Plus an antique First Ave feature from 'MTV News' and where our rat problems rank in today's Flyover news roundup.

Onionhead's Revenge|

Pictured: Onionhead ghouls, not the journalist, in jail.

Welcome back to The Flyover, your daily digest of important, overlooked, and/or interesting Minnesota news stories.

UMPD Detains MN Daily Reporters

Earlier this week, several hundred protestors, led by Students for a Democratic Society, showed up to Morrill Hall to demand that the University of Minnesota divest from businesses and organizations with ties to Israel. Windows were papered with fliers, doors were blocked with outdoor furniture, and signs were held high. In the end, UMPD and Hennepin County Sheriff’s Office deputies were called in and 11 arrests were made.

What hasn’t been reported as widely is that during this incident four reporters, three from the Minnesota Daily reporters and one from the Star Tribune, were detained by police for three hours in the building’s basement, despite all wearing vests emblazoned with “PRESS” in giant letters. According to Spencer White at the Daily, fellow reporter Tyler Church was handcuffed while cops “confiscated Church’s backpack, which contains his laptop, schoolwork, and reporting notes.” Yesterday, Church was told by Officer Josh Betts his stuff was being held in “safe keeping,” with no clarification on when it would be “safe” to retrieve them. White reported moments ago that Church has been reunited with his belongings.

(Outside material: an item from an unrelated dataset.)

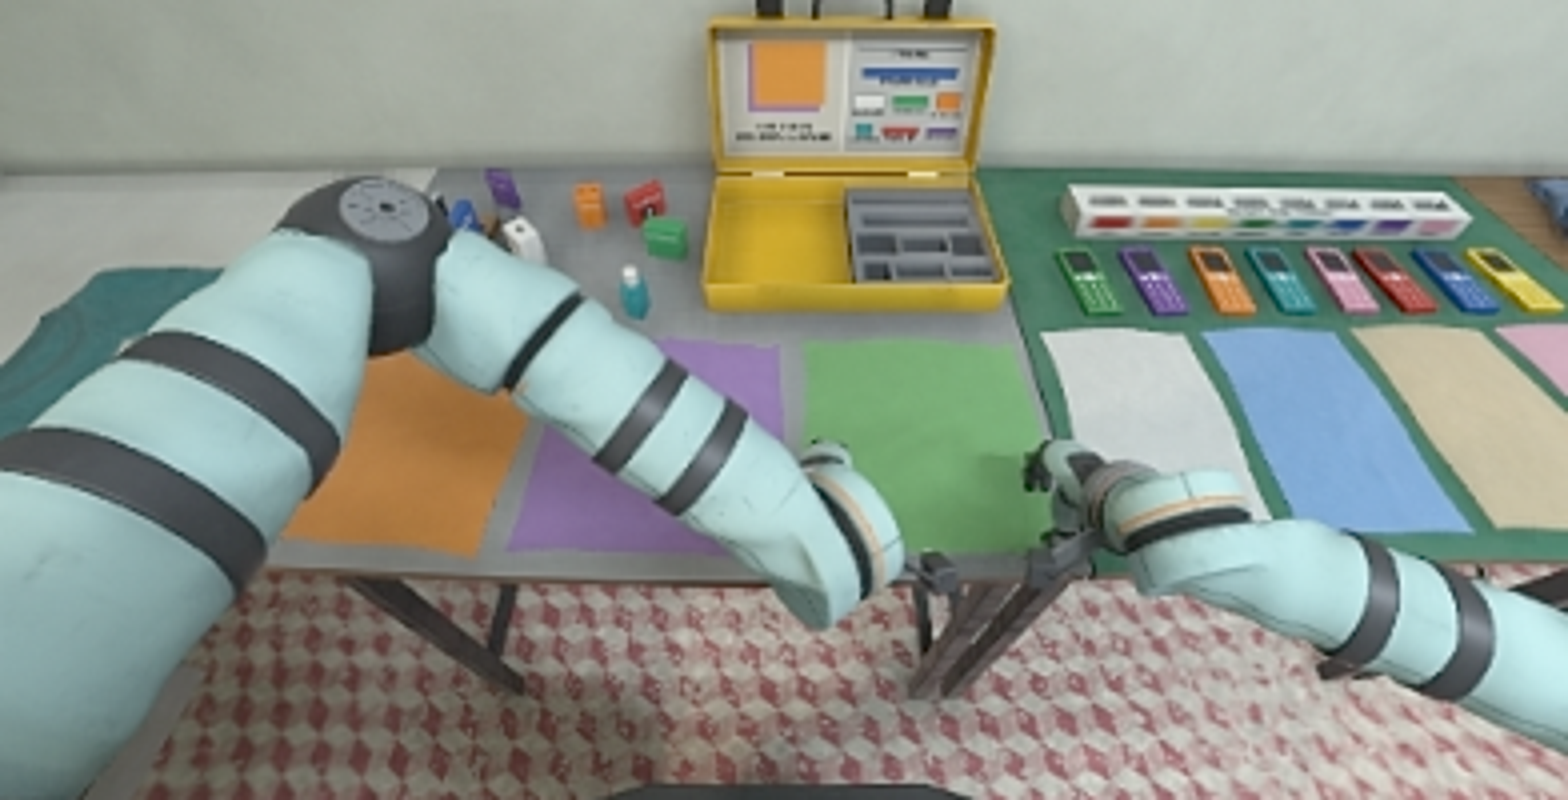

Report: MOA’s Haunted House Can Take Your Relationship to the Next Level

In other U of M news: The Mall of America PR team revealed that the school has been doing some “groundbreaking research” at the mall’s Onionhead’s Revenge Haunted House. For the project, researchers interviewed nearly 300 participants both before and after making their way through the attraction. The data shows that, like many other social activities, people felt closer to each other by the end of the experience. Yes, doing things together is good for friendship!

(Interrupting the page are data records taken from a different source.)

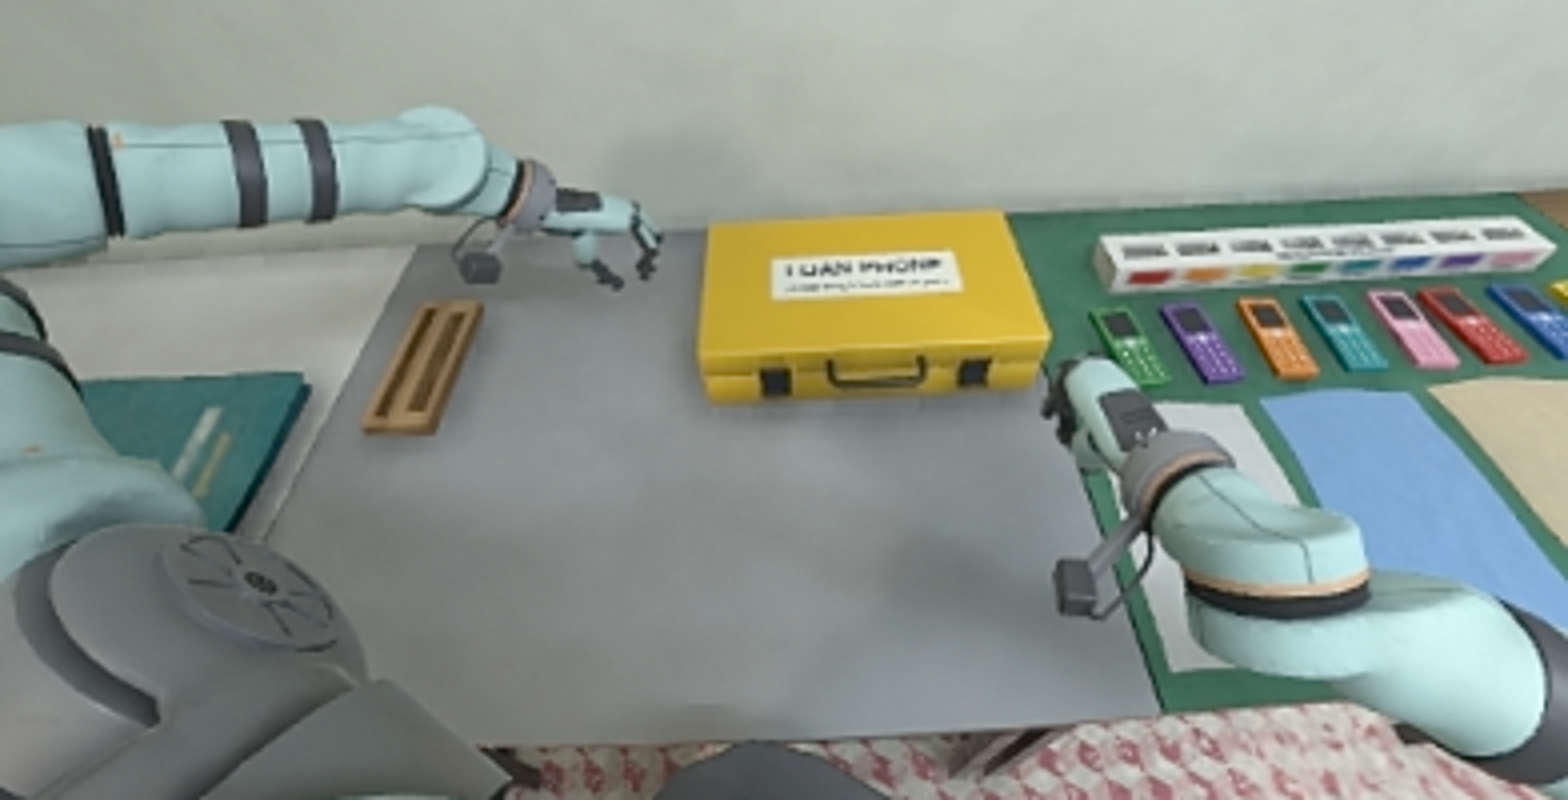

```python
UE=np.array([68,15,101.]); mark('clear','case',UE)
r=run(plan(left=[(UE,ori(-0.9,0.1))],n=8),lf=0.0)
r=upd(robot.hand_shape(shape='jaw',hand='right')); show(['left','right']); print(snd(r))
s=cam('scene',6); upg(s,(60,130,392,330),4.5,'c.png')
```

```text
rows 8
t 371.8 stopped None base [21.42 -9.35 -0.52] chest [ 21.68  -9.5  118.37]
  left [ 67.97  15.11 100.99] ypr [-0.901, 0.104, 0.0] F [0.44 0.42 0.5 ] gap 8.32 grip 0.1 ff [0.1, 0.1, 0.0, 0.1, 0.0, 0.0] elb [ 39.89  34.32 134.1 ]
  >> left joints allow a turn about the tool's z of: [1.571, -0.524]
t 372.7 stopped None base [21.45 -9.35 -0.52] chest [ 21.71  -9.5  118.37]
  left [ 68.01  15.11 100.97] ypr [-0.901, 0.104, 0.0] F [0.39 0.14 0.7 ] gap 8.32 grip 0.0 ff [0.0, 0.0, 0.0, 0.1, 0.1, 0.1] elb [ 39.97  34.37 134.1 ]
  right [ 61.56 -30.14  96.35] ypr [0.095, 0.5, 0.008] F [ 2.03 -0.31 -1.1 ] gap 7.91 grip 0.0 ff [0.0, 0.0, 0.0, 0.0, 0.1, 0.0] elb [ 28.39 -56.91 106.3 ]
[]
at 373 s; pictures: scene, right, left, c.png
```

According to their findings, “73% of participants reported feeling more satisfied with their relationships after experiencing the haunted house together.” Hey, that’s (kinda) about on par with couple’s therapy; this NIH study found that 70-80% of individuals felt better off after treatment. “Onionhead’s Revenge might just be the key to strengthening your relationships!” the press release scientifically concludes. Sounds legit! 

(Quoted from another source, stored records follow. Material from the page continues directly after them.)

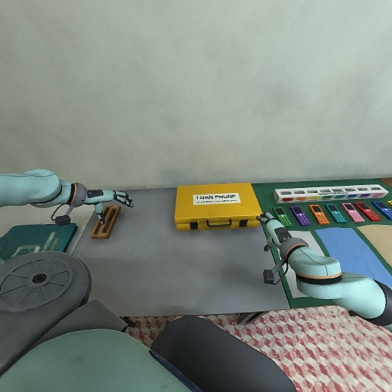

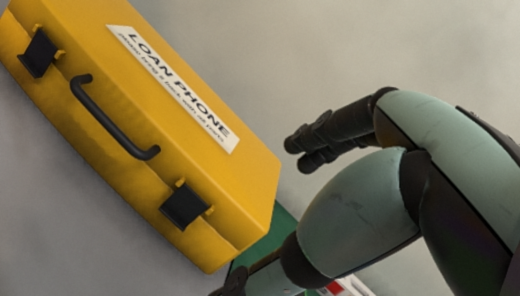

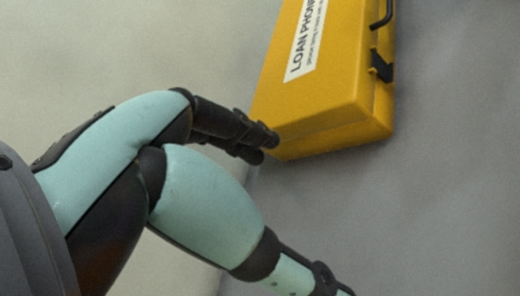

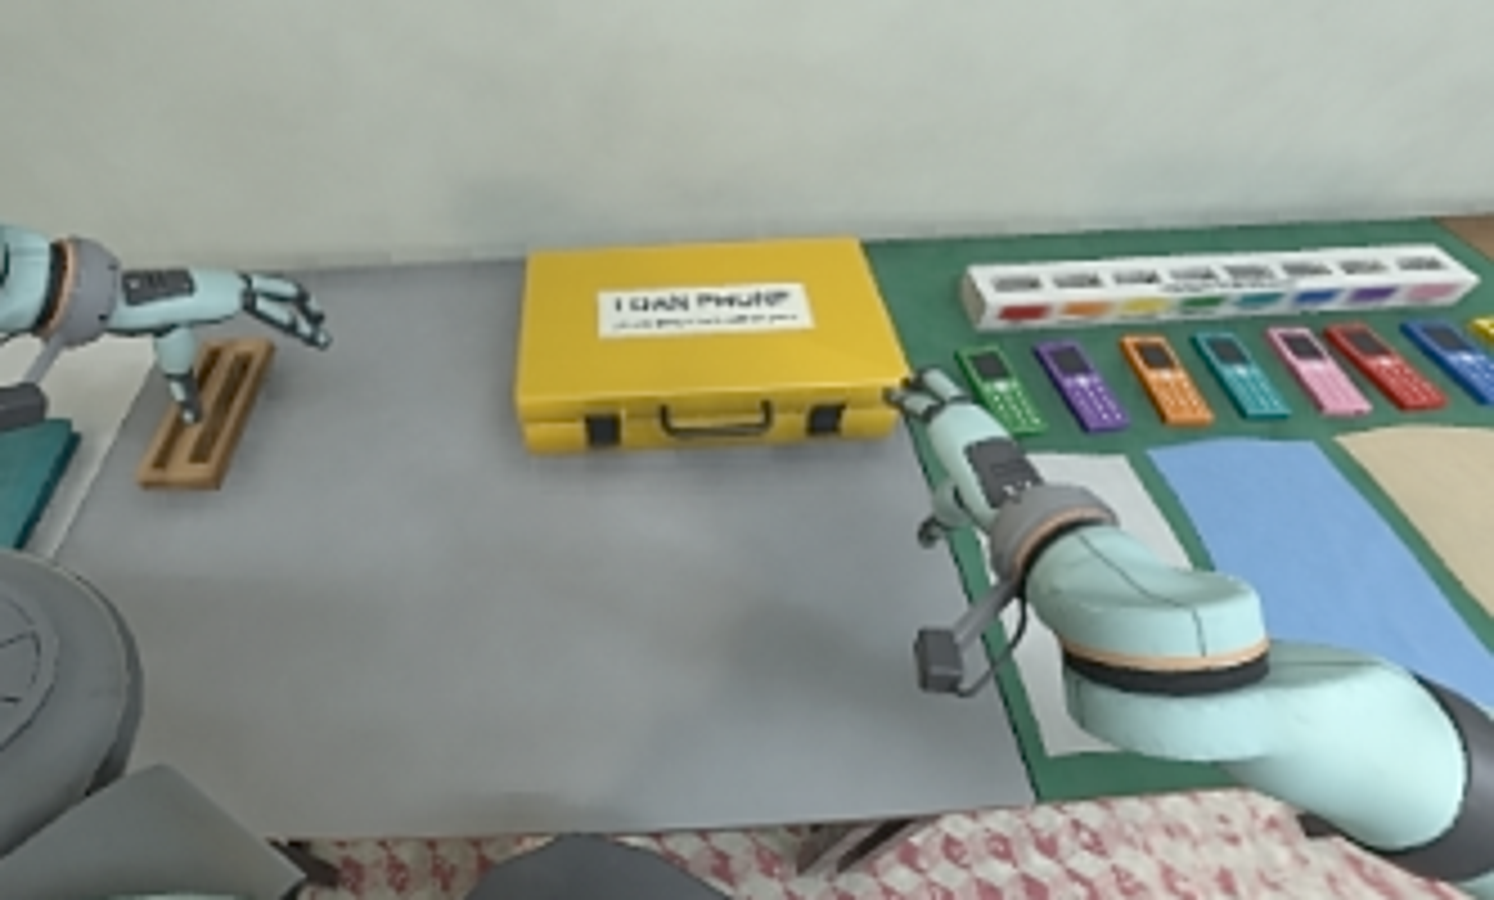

Mall of America also reports that many expressed “amazement and awe at conquering their fears.” What the research doesn’t seem to delve into are the folks who left feeling un-scared. “Some rooms were incredibly detailed and moved the story along while being legitimately creepy,” wrote Joel Swenson for Racket of last year’s Onionhead thing. “Others were just black rooms with glow-in-the-dark paint on the walls and a spooky guy in the corner. That inconsistency made the experience feel pretty disjointed.” Still, he gave it three out five onions—not bad! (“It would be two and a half, but that hard Mountain Dew selection [at the bar] is definitely worth half a star.”)

This 1990 MTV News Report on First Avenue Has Everything

What is First Avenue? Who likes playing there? And what does Prince get up to when he’s there? Those questions are more are answered in this delightfully dated feature on the iconic downtown club from 1990, narrated by John Norris. Interviews include Bob Mould, Soul Asylum, and Paul Westerberg, who recalls his Replacements bandmate Bob Stinson vomiting onstage a few times. Neato!

Click here to watch.

Rat City!

And, finally, Minneapolis just ranked as the 11st most rat invested city in the U.S., according to an annual tally from the rat catchers at Orkin. Watch out, No. 1 ranked Chicago: We love topping lists 'round these parts, and we're guessing our metro vermin do, too. L.A. came in 2nd, where the rat numbers presumably rival the weasel Hollywood agent numbers, and New York City, home to celebrity rodent Pizza Rat, finished 3rd.